Acrylic, serigraph, stone, sand, water, insect wings, glue, canvas,
In The Sky Below, the Oceans Above the collision of materials combine in a crowded, shimmering image of the artist’s psyche. The bramble of purple brushstrokes layered atop dragonfly wings, shattered glass, sand, and a water-damaged photograph of a man’s obscured, smiling face, are all glued atop a torn canvas, capturing an effluence, a senseless and collagesque irruption of the artist’s belief in the value and possibility of art that paralyzed his late twenties spent in Italy.
There, each night, he wrung less and less sense from the world, falling deeper into a starless despair, the victim of a gravity well so dense and oppressive even light could not escape it. The whys flitted like winged insects, always out of reach, and discarded canvases, hundreds of them, were marred with a slash of color and then abandoned. Their corpses covered his walls and filled his room until his humid studio apartment was so crowded he could only sleep and pace in a straight line from his bed to the door.
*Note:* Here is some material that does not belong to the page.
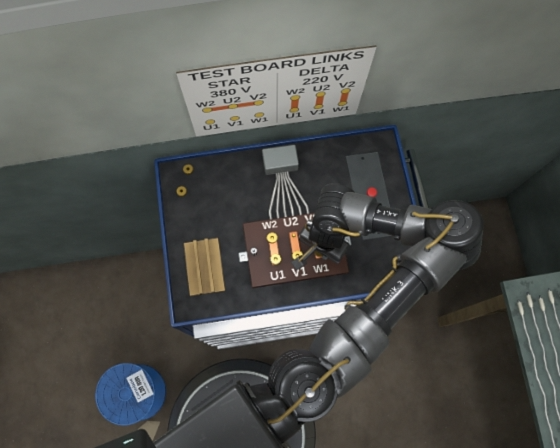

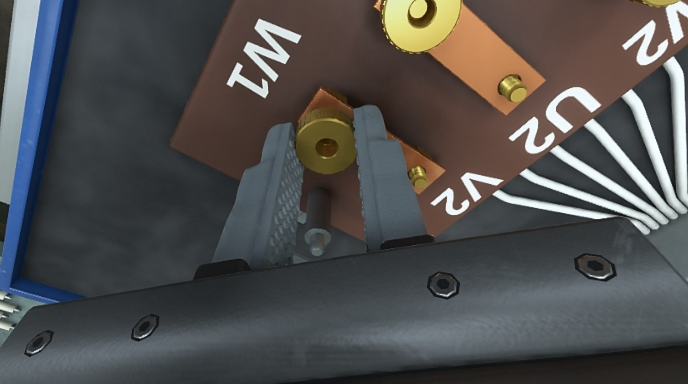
It was then that death itself came, whispered its name, and addressed itself as the only possible art left for the artist, as the terminus of art, as the void which art seeks to escape but never can, because, it whispers, death itself the ur-art. It opened Johansson’s door and led him outside, toward black-rock cliffs that overlooked the Aegean. It filled his pockets with stones.
With death and its susur, he watched as the sun rose and the cliff face beneath him married and marred the light, idolized and clarified its morning shimmer. Above the sea and below the sky, the artist quivered and listened to death. When he jumped his body cut like a knife through the air. The breeze sang alto low across his skin. He crashed, his toes in ballet-pointe, into the water.
The sea held him like a hand, soft and purpling, as he sank. The depths’ aubergine welcomed him. The water was deep and the light above filtered down in thin columns of half-light. The drowning felt like a memory, an echo. It was not even an acquiescence. In the deep as the darkness ensconced him, he saw, impossibly, a face shimmer from the depths beneath him. He saw the brilliant curve of this face’s handsome pearlescent smile, the swimming algae of his voice, sublunary and beneath language, bubbled and burst around his face. His golden eyes, the last two limbs of light left to him, shone.
Oh, the face he saw in the depths as it worshipped him. Made cymbals of his bones as it crushed them. Made him forget the strained rubber of his popping lungs. The face reached into his stone-laden pockets until it held each stone Johansson had placed in them in its mouth like a promise. Then bit and ground the stone into sand.
The artist thought of the hidden door behind his childhood bed that led to a crawl space, and when he wanted to cry but couldn’t summon the tears, how he’d pull his bed away from the wall, one quiet inch at a time until he could fit through the door. Inside, he’d sit in the dark of the crawl space on a single wooden board that spanned the sea of insulation and close the door behind him. In the perfect, utter darkness he would be able to cry. It was as if the darkness, in its totality, held him, and in its stifling freedom, he could release whatever sadness had built behind the dam of his eyes.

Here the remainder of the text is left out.